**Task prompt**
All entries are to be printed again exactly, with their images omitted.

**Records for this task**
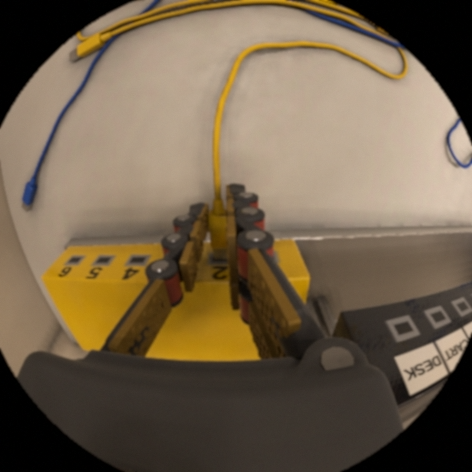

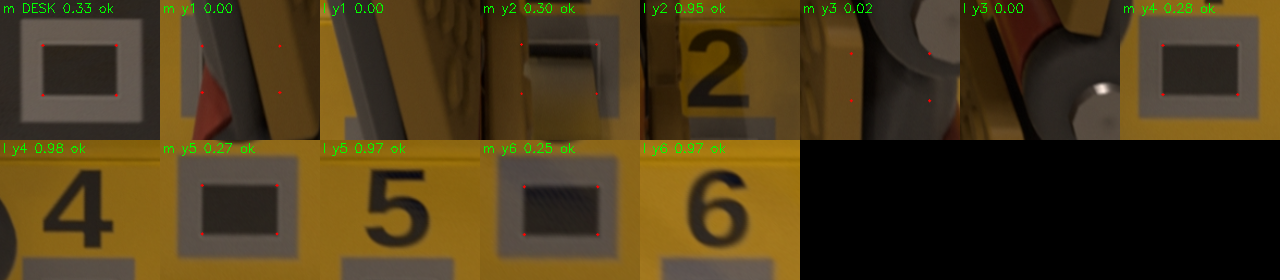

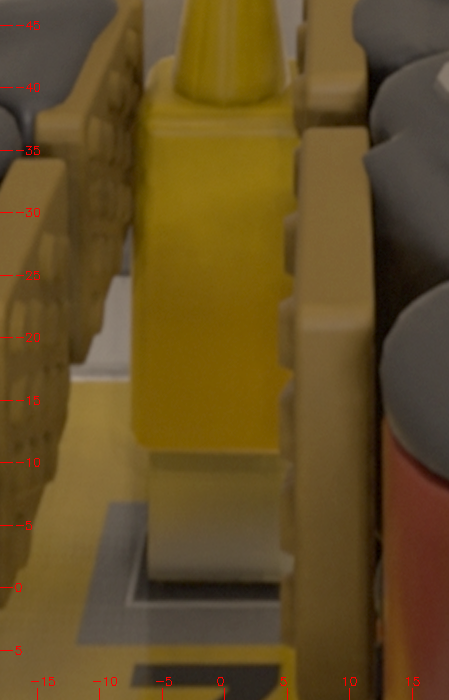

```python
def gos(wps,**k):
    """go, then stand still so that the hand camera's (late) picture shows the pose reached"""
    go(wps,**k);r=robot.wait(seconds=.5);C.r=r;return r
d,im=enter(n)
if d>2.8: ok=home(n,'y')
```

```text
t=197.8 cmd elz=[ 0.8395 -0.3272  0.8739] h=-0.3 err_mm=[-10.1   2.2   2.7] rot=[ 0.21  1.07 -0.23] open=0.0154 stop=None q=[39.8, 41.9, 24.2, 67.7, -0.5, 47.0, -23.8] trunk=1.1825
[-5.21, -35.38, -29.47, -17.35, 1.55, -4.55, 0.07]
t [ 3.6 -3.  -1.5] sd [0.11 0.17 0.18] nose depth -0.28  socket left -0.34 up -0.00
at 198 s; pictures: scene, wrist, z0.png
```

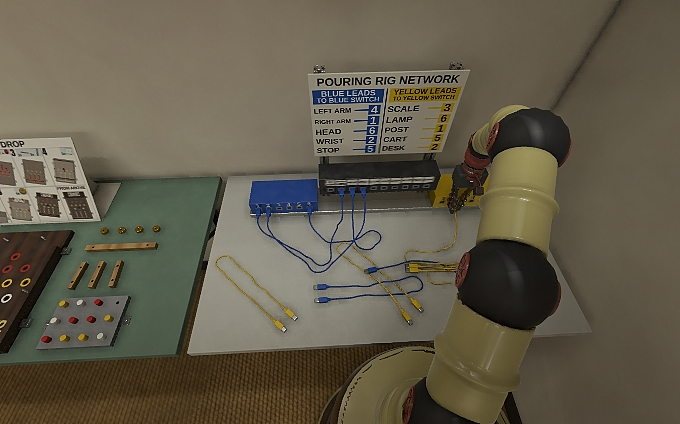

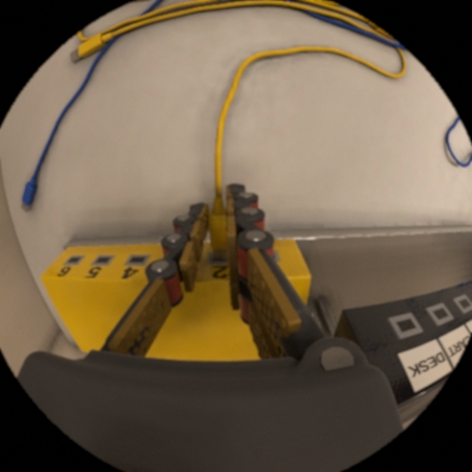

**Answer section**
```python
def gos(wps,**k):
    """go, then stand still so that the hand camera's (late) picture shows the pose reached"""
    go(wps,**k);r=robot.wait(seconds=.5);C.r=r;return r
d,im=enter(n)
if d>2.8: ok=home(n,'y')
```

```text
t=197.8 cmd elz=[ 0.8395 -0.3272  0.8739] h=-0.3 err_mm=[-10.1   2.2   2.7] rot=[ 0.21  1.07 -0.23] open=0.0154 stop=None q=[39.8, 41.9, 24.2, 67.7, -0.5, 47.0, -23.8] trunk=1.1825
[-5.21, -35.38, -29.47, -17.35, 1.55, -4.55, 0.07]
t [ 3.6 -3.  -1.5] sd [0.11 0.17 0.18] nose depth -0.28  socket left -0.34 up -0.00
at 198 s; pictures: scene, wrist, z0.png
```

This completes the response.